Впереди наши спутники, Джон Сазерленд и его жена Сильвия, съехали на стоянку
для пикников. Пора размяться. Я подкатываю к ним свою машину, Сильвия снимает
шлем и встряхивает волосами, а Джон ставит БМВ на подножку. Никто ничего не
говорит. Вместе мы проехали уже столько, что с одного взгляда знаем, как себя
чувствует другой. Вот и сейчас мы просто спокойно осматриваемся.
В это время на скамейках еще никого нет. Мы хозяева всей стоянки. Джон
шагает по траве к чугунной колонке и начинает качать воду. Крис бредет к
маленькому ручейку среди деревьев за бугорком, покрытым травой. Я просто гляжу
по сторонам.
Через некоторое время Сильвия садится на деревянную лавку и разминает ноги,
поочередно задирая их и опустив голову. Она всегда мрачнеет в долгих паузах, и я
ей что-то замечаю по этому поводу. Она поднимает на меня глаза, потом снова
опускает их к земле.
-- Все дело в людях и в машинах на той дороге, -- говорит она. -- Первый
мужчина был таким грустным. Следующий -- точно такой же, за ним еще один, и еще:
все они одинаковы.
-- Они просто ехали на работу.
Сильвия все отлично понимает, но ничего надуманного в ее словах нет.
-- Понимаешь, работа, -- повторяю я. -- В понедельник утром.
Полусонные. Кто в понедельник утром ездит на работу, улыбаясь?
-- Дело просто в том, что они на вид все такие потерянные, -- говорит
она. -- Будто умерли. Как похоронная процессия.
Она опускает ноги на землю.
Я понимаю, что она имеет в виду, но логически это ни к чему не приведет.
Работаешь, чтобы жить, и как раз этим они занимаются.
-- Я смотрел на болота, -- говорю я.
Немного погодя она поднимает голову и спрашивает:
-- Что видел?
-- Целую стаю краснокрылых дроздов. Они все вдруг взлетели, когда мы
проезжали.
-- А-а.
-- Я обрадовался, когда снова их увидел. Они связывают все друг с другом,
мысли и прочее.

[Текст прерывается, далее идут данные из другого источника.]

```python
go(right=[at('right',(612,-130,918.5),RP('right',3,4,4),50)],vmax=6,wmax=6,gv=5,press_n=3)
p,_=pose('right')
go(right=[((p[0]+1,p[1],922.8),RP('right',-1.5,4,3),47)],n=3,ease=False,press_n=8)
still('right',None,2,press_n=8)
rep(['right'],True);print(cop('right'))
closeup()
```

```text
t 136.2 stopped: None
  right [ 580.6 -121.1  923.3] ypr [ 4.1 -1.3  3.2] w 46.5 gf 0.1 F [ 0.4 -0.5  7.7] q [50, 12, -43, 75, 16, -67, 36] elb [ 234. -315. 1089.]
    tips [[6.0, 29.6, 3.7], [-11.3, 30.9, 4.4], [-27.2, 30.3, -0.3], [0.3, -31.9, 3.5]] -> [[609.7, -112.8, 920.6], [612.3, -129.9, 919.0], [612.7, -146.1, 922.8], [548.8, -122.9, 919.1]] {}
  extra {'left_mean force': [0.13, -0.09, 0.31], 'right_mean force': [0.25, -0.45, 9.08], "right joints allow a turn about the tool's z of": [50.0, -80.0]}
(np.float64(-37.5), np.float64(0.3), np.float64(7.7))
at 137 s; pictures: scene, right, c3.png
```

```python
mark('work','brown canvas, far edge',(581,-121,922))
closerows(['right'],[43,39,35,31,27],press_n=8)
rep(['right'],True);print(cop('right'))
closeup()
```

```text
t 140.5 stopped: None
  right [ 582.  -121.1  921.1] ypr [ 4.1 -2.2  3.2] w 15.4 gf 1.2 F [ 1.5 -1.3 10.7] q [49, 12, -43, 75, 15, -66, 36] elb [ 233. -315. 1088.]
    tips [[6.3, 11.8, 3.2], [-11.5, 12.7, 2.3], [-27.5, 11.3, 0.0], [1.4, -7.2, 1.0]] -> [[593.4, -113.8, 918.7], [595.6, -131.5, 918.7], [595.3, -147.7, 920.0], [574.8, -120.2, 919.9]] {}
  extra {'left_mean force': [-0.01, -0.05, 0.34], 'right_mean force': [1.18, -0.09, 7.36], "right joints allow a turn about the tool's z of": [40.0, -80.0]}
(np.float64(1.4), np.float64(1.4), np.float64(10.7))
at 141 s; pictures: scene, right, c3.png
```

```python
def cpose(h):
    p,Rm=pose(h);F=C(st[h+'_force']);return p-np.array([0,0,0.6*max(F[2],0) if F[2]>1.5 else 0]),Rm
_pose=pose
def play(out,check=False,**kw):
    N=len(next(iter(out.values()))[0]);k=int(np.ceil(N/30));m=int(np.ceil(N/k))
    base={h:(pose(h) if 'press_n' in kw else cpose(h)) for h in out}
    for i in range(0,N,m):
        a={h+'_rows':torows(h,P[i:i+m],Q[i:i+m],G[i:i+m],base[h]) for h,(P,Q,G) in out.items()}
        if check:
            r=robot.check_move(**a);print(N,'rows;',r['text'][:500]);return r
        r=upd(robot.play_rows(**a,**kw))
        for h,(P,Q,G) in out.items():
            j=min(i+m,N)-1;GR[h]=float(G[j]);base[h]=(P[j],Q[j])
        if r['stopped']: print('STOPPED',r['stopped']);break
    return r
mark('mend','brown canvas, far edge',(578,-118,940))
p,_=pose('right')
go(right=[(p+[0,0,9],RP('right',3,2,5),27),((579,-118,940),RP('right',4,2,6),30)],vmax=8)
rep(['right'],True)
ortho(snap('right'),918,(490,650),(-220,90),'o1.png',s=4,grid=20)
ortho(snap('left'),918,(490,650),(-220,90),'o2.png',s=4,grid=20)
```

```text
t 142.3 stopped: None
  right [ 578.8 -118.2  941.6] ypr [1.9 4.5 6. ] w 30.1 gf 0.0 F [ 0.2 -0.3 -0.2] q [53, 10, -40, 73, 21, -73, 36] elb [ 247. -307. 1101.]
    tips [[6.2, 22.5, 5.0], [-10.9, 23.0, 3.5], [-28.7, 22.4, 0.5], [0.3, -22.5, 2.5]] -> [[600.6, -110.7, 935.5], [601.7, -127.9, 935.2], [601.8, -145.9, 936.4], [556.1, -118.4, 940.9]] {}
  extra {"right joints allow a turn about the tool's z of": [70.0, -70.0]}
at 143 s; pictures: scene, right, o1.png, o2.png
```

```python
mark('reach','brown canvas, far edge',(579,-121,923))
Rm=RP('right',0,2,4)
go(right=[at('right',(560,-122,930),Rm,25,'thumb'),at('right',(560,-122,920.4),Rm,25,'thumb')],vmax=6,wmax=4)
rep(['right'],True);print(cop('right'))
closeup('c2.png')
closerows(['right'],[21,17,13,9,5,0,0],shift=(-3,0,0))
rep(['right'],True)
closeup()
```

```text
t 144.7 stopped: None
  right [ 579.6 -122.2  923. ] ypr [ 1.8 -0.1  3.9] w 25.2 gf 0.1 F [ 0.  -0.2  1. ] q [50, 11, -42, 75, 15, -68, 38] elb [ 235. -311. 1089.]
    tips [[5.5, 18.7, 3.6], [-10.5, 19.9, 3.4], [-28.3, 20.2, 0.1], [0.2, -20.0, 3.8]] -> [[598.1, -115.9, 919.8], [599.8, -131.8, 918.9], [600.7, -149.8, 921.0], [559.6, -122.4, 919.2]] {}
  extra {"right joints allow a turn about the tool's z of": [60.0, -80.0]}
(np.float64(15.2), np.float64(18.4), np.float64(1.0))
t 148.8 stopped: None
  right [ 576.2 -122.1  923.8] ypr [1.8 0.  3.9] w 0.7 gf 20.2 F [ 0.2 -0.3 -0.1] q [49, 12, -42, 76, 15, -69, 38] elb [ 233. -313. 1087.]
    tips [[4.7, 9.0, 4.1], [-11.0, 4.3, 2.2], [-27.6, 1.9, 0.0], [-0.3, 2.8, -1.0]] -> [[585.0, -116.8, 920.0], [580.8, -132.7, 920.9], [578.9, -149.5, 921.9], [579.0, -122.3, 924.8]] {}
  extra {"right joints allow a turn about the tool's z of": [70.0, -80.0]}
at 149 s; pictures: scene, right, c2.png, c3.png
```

Понимаешь?
Она задумывается, а потом улыбается. За нею -- темно-зеленые деревья.
Сильвия понимает особый язык, который не имеет ничего общего с тем, что
произносишь. Дочка.
-- Да, -- говорит она. -- Они прекрасны.
-- Понаблюдай за ними.
-- Ладно.
Появляется Джон и проверяет багаж на мотоцикле. Поправляет веревки, потом
открывает седельную сумку и начинает в ней копаться. Выкладывает что-то на
землю.
-- Если вам когда-нибудь понадобится веревка, не стесняйтесь, -- говорит он.
-- Боже, да у меня ее, кажется, в пять раз больше, чем нужно.
-- Пока не надо, -- отвечаю я.
-- Спички? -- спрашивает он, продолжая копаться. -- Лосьон от загара,
расчески, шнурки... шнурки? Зачем нам шнурки от ботинок?
-- Давай не будем, -- говорит Сильвия. Они каменными взглядами
смотрят друг на друга и оба поворачиваются ко мне.
-- Шнурки могут сломаться в любой момент, -- торжественно произношу я. Они
улыбаются, но не друг другу.
Вскоре возвращается Крис, можно ехать дальше. Пока он собирается и влезает в
седло, они выезжают, и Сильвия машет нам рукой. Мы снова на шоссе, и я смотрю,
как они впереди набирают дистанцию.
Шатокуа, пришедший мне в голову на это путешествие, вдохновила много месяцев
назад эта парочка, и, возможно, -- хоть я точно и не знаю, -- он соотносится с
некоторым подводным течением дисгармонии между ними.
Дисгармония наверняка довольно обычна при любом браке, но в их случае она
трагичнее. Мне, во всяком случае, так кажется.
Это не столкновение личностей; между ними тут нечто другое, за что ни одного
нельзя винить, но решить это никто из них не может. Не уверен и я, есть ли
решение для них и у меня -- так просто, мысли разные бродят...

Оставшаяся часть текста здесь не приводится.